Per decenni abbiamo fumato allegramente nei locali pubblici, e ci sembrava una cosa “normale”. Ora, se qualcuno si azzardasse solo a tirare fuori l’accendino nella sala di un cinema, verrebbe messo al rogo. Le cose sono “scontate” fino a quando un movimento di persone e di idee, dati alla mano, non le mette in discussione.
Oggi si “accetta” (non tutti, ma comunque la maggioranza) che sia “normale” comprare un pc con un sistema operativo pre-installato. Di contro, scoppierebbe la rivoluzione se una volta acquistata un’autovettura dovessimo rifornirla esclusivamente e obbligatoriamente sempre dalla stessa pompa di benzina.
Certo, fino a quando nessuno fa scoppiare la contraddizione tutto si perpetua all’infinito. Se l’umanità si fosse accontentata del “si è sempre fatto così…”, oggi non ci scambieremmo i dati nelle cloud, ma con le tavolette di cera.
L’informatica e la telematica sono strumenti per la conoscenza, la quale è libera per definizione. Vi immaginate una situazione in cui la maggior parte dei libri si potesse leggere esclusivamente con uno specifico tipo di occhiali, prodotto e commercializzato solo da una determinata azienda?
Detto questo, e pensando all’enfasi con la quale è stata presentata la consultazione pubblica per la promozione della Buona Scuola (15 settembre – 15 novembre 2014), è piuttosto stucchevole che appena una settimana dopo sia stato siglato l’Accordo per la Trasformazione dell’Istruzione tra Microsoft e la Conferenza dei Rettori delle Università Italiane (CRUI).
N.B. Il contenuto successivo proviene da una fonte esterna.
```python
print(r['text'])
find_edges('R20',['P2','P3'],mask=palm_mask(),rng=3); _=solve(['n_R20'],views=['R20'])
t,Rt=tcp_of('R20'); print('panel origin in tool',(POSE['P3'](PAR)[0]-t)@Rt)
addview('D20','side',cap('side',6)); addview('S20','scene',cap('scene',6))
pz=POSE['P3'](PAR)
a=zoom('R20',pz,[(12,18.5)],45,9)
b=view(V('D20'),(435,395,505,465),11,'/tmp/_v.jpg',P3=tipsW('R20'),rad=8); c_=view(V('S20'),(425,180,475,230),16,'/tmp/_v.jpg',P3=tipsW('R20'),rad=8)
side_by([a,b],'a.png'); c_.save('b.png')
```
Chiaro, Microsoft è un player economico e cerca di massimizzare i propri profitti. Tuttavia, quello che non torna è la perfetta sintonia di vedute fra Carlo Purassanta, Amministratore Delegato di Microsoft Italia e Angelo Riccaboni, Presidente della Fondazione CRUI
Dai Dipartimenti devono uscire sempre più studenti con competenze informatiche adeguate alle richieste del mercato del lavoro.
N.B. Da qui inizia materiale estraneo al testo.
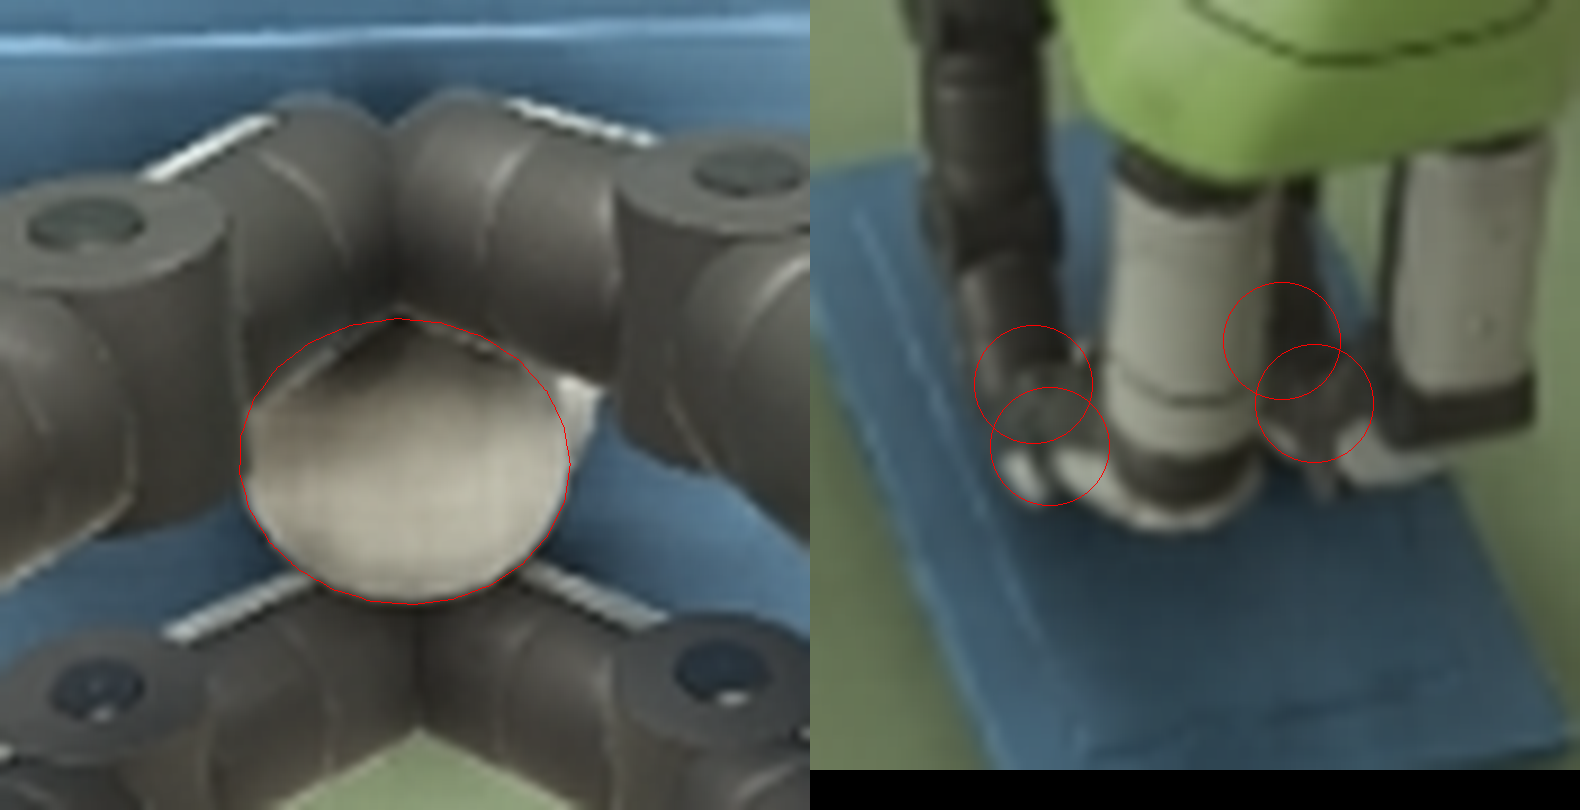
Senza rifare la storia dell’uomo dall’invenzione della ruota ai giorni nostri, il software è sapere e come tale non è nemmeno lontanamente pensabile che si possa mettere sotto chiave dentro programmi di cui nessuno ne conosce il funzionamento. Esiste un forte rapporto di dipendenza fra conoscenza, trasparenza e accessibilità, specie se si fa riferimento alla scuola come “luogo di formazione e di educazione mediante lo studio, l’acquisizione delle conoscenze e lo sviluppo della coscienza critica” (art. 1 DPR 249/1998).
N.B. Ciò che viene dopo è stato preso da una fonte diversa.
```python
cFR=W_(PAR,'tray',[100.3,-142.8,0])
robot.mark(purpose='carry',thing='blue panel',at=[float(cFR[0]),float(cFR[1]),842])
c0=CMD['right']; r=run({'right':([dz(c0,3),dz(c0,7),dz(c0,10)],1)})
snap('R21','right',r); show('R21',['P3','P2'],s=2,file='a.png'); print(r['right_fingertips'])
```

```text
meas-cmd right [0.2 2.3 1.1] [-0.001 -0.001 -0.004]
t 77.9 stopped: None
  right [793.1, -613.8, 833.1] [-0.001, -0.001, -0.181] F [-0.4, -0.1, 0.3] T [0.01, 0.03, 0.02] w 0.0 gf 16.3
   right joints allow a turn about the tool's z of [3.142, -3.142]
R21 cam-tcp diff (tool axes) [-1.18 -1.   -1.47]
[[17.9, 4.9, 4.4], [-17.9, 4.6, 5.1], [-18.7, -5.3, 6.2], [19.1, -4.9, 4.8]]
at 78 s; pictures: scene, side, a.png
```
La scuola (soprattutto quella buona per davvero) dovrebbe essere un ambiente formativo imparziale. Un luogo dove si utilizzano strumenti liberi e migliorabili (anche informatici) che contribuiscono allo sviluppo delle capacità di analisi in senso lato. Invece, oggi stiamo ammaestrando professionisti del “copia-incolla” e non creatori di futuro.
A forza di strutturare la scuola sulla base delle richieste del mercato si finisce per diplomare e laureare degli esecutori sostanzialmente acritici e privi di un proprio bagaglio di conoscenze flessibili.
Nel DNA di una Buona Scuola ci dovrebbe essere il coraggio della sfida al monopolio intellettuale imposto in via esclusiva dal profitto. Al momento, e spero di dovermi ricredere il più presto possibile, mi pare si stia andando esattamente nella direzione opposta.